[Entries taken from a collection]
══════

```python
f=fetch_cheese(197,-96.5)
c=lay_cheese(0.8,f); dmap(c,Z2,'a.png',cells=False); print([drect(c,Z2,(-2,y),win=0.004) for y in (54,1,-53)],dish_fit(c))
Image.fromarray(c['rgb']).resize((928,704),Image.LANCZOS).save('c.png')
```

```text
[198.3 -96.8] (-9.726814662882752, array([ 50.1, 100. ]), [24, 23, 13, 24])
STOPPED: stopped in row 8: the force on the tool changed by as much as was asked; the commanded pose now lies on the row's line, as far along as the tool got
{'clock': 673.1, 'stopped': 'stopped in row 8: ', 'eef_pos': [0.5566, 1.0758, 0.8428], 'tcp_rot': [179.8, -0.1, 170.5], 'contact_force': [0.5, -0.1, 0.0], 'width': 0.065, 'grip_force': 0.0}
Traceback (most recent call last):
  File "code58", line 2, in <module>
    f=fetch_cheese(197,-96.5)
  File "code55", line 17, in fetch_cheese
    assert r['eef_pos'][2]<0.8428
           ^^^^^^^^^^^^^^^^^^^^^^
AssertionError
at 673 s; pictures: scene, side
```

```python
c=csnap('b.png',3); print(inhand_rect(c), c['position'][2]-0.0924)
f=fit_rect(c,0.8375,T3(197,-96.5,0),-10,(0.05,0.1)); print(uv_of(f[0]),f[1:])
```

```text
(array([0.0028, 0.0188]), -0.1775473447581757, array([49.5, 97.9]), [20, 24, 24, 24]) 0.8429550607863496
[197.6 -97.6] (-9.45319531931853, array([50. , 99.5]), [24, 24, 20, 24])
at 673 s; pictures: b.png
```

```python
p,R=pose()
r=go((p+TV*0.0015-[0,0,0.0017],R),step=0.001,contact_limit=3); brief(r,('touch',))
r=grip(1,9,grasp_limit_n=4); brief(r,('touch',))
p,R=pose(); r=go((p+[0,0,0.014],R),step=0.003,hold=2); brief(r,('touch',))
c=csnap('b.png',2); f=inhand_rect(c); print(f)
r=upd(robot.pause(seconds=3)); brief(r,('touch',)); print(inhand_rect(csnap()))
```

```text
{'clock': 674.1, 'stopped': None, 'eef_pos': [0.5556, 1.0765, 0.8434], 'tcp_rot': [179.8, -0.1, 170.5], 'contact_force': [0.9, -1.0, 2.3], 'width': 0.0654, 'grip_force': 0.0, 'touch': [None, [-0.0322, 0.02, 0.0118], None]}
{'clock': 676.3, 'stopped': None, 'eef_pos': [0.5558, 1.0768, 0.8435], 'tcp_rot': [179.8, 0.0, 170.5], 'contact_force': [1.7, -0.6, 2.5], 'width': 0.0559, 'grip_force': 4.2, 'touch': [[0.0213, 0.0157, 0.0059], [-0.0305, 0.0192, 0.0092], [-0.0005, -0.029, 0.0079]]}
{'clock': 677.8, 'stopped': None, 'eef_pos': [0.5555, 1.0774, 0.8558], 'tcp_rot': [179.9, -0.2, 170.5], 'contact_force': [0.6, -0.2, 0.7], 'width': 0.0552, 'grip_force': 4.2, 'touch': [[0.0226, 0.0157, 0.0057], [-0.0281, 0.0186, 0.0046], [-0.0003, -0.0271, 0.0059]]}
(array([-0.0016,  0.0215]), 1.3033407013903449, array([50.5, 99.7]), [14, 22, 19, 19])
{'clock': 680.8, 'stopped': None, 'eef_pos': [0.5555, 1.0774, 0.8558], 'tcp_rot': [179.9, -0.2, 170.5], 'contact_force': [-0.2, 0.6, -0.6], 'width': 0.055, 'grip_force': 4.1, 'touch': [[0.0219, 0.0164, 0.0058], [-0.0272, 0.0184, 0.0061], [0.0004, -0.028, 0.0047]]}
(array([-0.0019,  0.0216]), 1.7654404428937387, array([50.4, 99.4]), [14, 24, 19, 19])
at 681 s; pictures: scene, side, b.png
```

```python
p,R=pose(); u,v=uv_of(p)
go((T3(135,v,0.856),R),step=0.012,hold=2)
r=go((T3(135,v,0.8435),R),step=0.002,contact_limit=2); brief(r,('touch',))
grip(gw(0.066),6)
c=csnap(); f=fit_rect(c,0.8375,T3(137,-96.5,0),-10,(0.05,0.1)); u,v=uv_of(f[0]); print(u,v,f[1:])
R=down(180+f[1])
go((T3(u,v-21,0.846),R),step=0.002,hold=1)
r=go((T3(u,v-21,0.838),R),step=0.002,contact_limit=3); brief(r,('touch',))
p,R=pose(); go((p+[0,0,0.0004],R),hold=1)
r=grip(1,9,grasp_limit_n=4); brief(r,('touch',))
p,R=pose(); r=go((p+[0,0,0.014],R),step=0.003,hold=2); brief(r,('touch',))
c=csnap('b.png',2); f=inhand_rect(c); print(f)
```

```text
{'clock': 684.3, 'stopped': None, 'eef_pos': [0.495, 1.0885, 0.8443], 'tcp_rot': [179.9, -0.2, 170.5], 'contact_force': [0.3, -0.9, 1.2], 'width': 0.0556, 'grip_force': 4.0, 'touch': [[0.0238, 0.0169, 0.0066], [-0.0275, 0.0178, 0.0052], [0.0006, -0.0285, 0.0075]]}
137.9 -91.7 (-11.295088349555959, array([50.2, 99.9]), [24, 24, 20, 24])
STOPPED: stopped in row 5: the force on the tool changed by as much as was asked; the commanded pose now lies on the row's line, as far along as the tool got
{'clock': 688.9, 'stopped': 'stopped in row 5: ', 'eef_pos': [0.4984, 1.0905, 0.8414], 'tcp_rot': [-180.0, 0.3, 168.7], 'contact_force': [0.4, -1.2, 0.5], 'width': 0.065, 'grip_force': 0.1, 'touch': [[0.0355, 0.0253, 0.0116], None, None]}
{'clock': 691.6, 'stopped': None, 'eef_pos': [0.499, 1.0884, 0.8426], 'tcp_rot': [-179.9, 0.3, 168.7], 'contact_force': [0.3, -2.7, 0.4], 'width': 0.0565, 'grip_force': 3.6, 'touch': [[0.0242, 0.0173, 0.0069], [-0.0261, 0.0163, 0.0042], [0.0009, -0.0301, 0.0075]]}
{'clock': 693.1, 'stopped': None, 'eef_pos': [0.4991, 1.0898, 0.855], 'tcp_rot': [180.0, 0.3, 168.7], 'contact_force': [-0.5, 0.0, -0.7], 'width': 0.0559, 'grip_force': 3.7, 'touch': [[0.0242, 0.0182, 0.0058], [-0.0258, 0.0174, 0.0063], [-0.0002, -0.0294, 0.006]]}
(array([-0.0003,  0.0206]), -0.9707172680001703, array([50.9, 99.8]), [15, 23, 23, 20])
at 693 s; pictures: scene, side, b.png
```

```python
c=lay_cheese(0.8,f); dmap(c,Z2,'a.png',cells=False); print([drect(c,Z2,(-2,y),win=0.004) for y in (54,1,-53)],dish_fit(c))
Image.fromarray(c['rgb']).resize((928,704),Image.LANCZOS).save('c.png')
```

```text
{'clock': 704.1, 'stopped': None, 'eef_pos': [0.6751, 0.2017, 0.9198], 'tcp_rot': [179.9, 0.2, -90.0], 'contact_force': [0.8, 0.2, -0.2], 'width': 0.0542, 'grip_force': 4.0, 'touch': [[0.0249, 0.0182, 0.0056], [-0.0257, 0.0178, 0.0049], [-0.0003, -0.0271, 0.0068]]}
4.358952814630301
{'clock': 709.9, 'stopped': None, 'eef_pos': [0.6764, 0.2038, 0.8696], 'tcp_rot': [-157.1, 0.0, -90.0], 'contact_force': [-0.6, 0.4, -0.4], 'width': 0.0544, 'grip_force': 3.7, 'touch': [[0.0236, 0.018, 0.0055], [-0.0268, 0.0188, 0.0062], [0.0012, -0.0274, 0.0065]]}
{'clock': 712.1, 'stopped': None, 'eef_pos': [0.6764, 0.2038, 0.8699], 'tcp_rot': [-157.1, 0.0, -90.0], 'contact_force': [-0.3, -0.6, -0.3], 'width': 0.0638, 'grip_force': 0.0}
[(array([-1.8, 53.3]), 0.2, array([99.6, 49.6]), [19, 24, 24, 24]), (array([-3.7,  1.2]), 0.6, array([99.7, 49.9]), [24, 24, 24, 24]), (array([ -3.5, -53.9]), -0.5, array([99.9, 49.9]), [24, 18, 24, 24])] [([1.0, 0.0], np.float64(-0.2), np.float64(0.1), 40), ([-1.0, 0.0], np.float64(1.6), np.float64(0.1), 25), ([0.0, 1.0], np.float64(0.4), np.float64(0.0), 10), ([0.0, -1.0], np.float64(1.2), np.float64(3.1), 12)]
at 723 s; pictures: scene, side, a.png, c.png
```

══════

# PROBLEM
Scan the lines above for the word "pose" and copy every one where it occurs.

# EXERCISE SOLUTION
STOPPED: stopped in row 8: the force on the tool changed by as much as was asked; the commanded pose now lies on the row's line, as far along as the tool got
p,R=pose()
p,R=pose(); r=go((p+[0,0,0.014],R),step=0.003,hold=2); brief(r,('touch',))
p,R=pose(); u,v=uv_of(p)
p,R=pose(); go((p+[0,0,0.0004],R),hold=1)
p,R=pose(); r=go((p+[0,0,0.014],R),step=0.003,hold=2); brief(r,('touch',))
STOPPED: stopped in row 5: the force on the tool changed by as much as was asked; the commanded pose now lies on the row's line, as far along as the tool got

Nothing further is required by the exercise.